Broadly speaking, successful economic development creates the preconditions for sustained anti-corruption strategies to be effective. The danger of anti-corruption strategies proving ineffective in the absence of the necessary structural change is that this can lead to social disaffection and attacks on state capacities that prevent the state accelerating social and developmental transformations.
Khan (2012) distinguishes between the market-enhancing approach to governance reform adopted by the World Bank and other international institutions and the growth-enhancing approach of heterodox institutional economics, as touched upon above.
The limited number of really successful late developers such as South Korea, Taiwan and Singapore adopted interventionist industrial policies and managed to catch up and become rich countries within a few generations. However, most DCs have different institutional starting points due to their different political and social histories. Their governments therefore find it hard to replicate the policies of the East Asian developmental states.
With many differing country contexts, more incremental and experimental approaches are needed in order to be effective in accelerating development, improving governance capabilities and gradually building support for such positive processes across society in a sustainable fashion.
Extensive market failures which constrain development in poor countries can be overcome not by comparing them to an idealised free-market and reducing the role of the state as far as possible, but by targeted interventions which build competitiveness in particular sectors. This can then create the conditions for institutional, political and governance reforms. If they are successful in accelerating development, this approach can become self-sustaining.

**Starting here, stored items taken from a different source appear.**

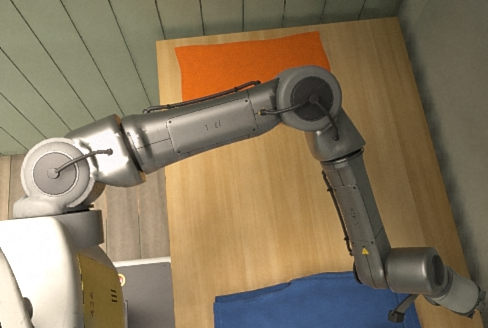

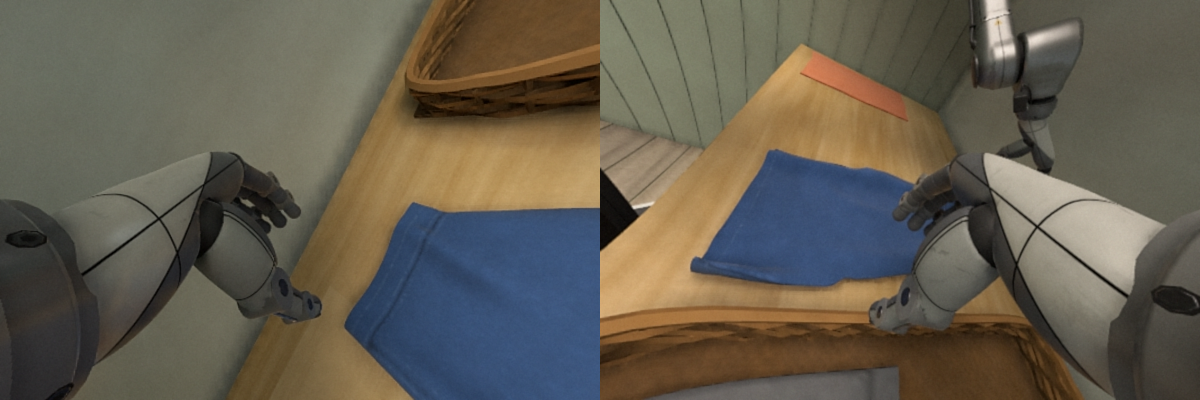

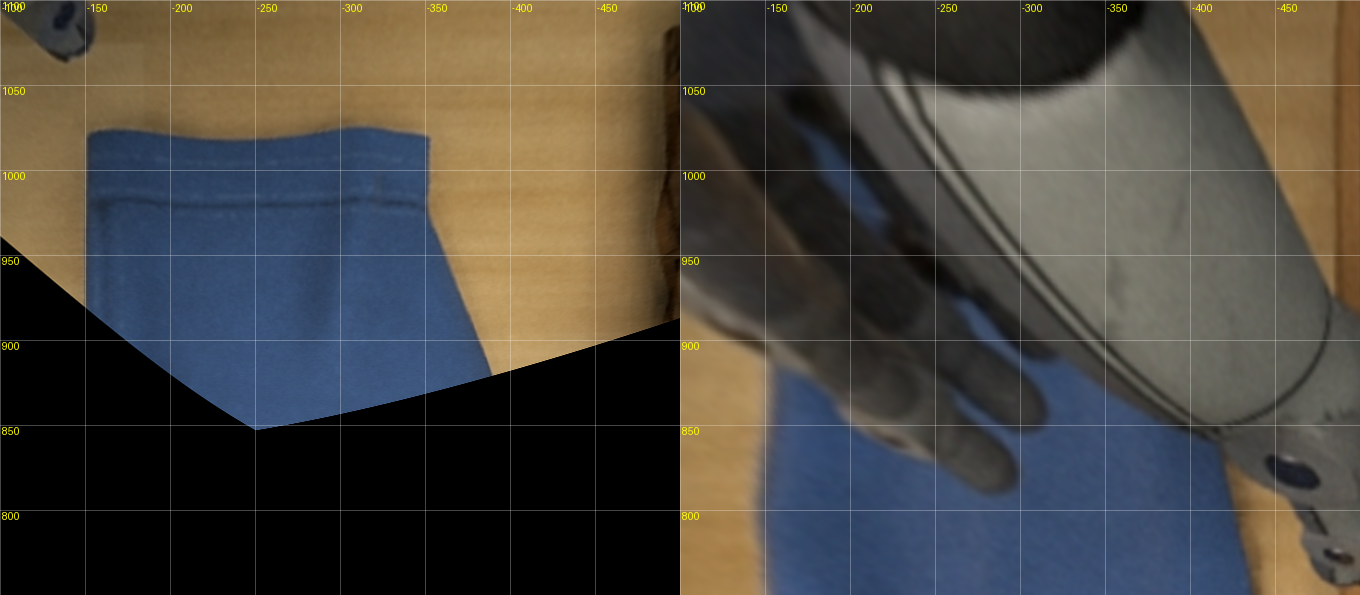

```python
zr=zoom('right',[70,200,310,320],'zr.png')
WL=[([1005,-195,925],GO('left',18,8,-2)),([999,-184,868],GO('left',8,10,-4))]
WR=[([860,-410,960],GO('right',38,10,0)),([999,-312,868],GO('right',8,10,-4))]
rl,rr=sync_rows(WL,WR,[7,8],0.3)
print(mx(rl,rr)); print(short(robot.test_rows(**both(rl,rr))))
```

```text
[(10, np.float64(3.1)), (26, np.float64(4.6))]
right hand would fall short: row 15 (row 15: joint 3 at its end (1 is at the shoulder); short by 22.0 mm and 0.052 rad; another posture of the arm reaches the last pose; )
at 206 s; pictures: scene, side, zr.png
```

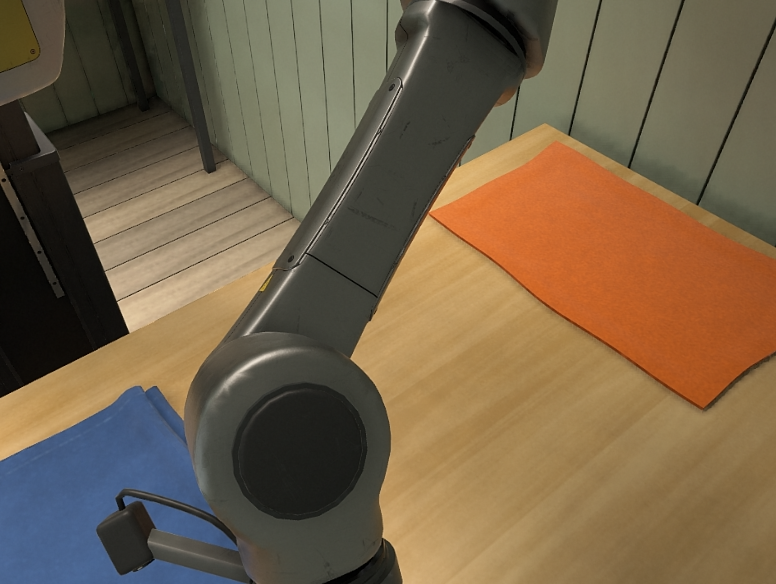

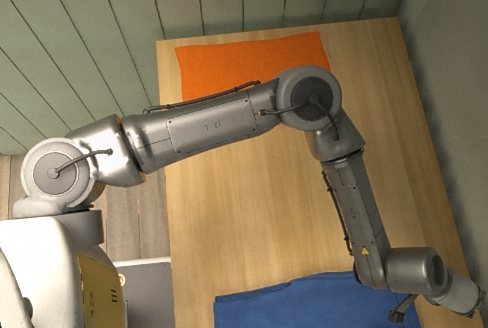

Khan, M. H. (2001), The New Political Economy of Corruption, in B. Fine, C. Lapavitsas and J. Pincus (eds), Development Policy in the Twenty-First Century: Beyond the post-Washington Consensus, Routledge, p.112-135.
Khan, M. H. (2006), Rent-Seeking and Corruption, in D. A. Clark (ed), The Elgar Companion to Development Studies, Edward Elgar, p.510-520.
Khan, M. H. (2012), Beyond good governance: An agenda for developmental governance, in Jomo, K. S. and A. Chowdhury (eds), Is Good Governance Good for Development?, Bloomsbury, p.151-182.
Khan, M. H. and Jomo, K. S. (eds) (2000), Rents, Rent-Seeking and Economic Development: Theory and Evidence in Asia, Cambridge University Press.